Aber auch wer lieber bis um 11 Uhr schlafen will, danach Minigolf spielen und anschließend in der malerischen Kulisse wandern will, der ist hier gern gesehen. Denn Zwänge gibt es nicht.

Josefa: "Die Gäste haben ja freie Wahl. Es gibt nichts, wo man hin muss, und nichts, wo man nicht hin darf. So ungefähr."

Ganz billig ist der Aufenthalt im Kloster allerdings nicht. Eine Übernachtung im modernen und behindertengerecht eingerichteten Zimmer kostet zwischen 80 und 100 Euro. Aber: Die laufenden Kosten für das alte Anwesen sind hoch und auch der viele Millionen teure Umbau muss sich betriebswirtschaftlich erst noch lohnen.

"Also der Kirche als Organisation gehört gar nichts hier. Also die Klöster sind einfach selbstständig, also der Ordensleitung obliegt es halt, das Ganze zu verwalten, bei uns war es früher auch so, dass wir alles selbst gemacht haben, wir hatten eigene Äcker, wir hatten Landwirtschaft, wir haben uns rundum mit allem selbst versorgt.
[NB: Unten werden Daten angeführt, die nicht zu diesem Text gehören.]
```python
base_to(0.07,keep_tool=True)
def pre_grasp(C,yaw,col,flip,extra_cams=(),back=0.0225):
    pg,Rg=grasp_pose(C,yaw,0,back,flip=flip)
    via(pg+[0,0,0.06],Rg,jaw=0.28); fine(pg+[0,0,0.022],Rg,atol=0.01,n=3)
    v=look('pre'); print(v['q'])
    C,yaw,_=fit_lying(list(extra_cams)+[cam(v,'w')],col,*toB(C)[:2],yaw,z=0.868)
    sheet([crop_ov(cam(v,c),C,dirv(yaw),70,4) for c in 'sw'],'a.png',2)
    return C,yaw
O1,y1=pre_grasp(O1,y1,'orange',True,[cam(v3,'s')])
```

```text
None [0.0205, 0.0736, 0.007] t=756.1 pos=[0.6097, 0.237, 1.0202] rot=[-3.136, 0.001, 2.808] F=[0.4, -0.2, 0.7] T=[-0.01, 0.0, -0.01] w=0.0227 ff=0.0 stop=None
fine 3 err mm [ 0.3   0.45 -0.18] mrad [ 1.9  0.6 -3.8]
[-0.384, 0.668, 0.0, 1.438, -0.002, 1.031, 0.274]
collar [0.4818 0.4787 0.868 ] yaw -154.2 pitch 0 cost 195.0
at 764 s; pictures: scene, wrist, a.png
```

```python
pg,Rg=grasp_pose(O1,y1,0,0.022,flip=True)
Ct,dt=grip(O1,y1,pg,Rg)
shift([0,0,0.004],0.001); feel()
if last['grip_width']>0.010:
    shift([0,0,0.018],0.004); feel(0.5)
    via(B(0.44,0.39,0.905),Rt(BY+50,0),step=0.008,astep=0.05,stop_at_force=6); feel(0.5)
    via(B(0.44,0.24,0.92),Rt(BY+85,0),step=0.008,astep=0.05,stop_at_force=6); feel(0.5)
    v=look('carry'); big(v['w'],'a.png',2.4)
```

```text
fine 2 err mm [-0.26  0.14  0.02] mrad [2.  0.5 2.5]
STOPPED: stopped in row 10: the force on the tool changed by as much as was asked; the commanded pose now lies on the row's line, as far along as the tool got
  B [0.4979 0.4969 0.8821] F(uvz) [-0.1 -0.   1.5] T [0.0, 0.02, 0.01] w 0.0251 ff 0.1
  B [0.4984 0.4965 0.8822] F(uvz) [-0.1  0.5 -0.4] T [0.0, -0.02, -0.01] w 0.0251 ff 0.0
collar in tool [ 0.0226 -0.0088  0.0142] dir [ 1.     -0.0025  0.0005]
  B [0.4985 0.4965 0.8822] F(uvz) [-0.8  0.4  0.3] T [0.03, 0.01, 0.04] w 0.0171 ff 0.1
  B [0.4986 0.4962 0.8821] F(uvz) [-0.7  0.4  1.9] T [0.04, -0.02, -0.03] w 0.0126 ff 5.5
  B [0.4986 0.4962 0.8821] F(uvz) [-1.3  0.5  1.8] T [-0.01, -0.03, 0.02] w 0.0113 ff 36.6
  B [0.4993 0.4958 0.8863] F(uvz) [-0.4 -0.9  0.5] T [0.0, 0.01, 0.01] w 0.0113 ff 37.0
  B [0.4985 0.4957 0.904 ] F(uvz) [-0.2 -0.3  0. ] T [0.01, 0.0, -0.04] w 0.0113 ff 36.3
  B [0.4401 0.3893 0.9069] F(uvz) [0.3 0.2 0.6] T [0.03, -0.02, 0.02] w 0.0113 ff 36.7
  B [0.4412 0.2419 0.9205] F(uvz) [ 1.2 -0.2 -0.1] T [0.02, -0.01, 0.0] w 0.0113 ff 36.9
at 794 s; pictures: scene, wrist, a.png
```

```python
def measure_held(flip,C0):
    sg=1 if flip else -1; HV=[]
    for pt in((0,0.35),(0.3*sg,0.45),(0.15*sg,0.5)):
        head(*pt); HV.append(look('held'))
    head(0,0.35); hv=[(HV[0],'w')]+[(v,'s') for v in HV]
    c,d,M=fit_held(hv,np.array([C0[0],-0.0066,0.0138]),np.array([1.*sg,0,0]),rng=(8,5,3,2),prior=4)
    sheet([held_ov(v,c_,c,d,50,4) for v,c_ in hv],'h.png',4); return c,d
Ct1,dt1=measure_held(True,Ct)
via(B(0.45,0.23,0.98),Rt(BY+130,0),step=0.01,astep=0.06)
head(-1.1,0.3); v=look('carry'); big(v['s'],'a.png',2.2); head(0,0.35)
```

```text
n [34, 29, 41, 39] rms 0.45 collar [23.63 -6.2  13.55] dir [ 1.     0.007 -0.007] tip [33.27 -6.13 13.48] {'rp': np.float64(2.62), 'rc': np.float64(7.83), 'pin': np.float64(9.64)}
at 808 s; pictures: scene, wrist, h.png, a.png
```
Der Garten mit Gemüse und Kräutern und was man so brauchte, Obstbäume. Und das ist heute halt eben wirtschaftlich nicht mehr leistbar. Wir haben dann zum Beispiel unseren Gemüsegarten in einen Kräutergarten umgewandelt und bauen heute Kräuter an, die wir dann im Klosterladen auch gleichzeitig wieder vermarkten."

Das "Wellness-Kloster" funktioniert also fast wie ein ganz normales Wirtschaftsunternehmen. Allerdings nur fast, denn wirtschaftlich bereichern kann und will sich hier niemand.

"Also man kann sich das nicht vorstellen, dass wir von Kirchensteuern leben würden oder so was – sondern das ist alles selbst erwirtschaftet, und das ist eben auch das Risiko unseres Hauses hier: Wir haben das so aufgebaut, dass wir die Einnahmen mit den Ausgaben ... dass das identisch ist. Dass wir keinen Gewinn machen."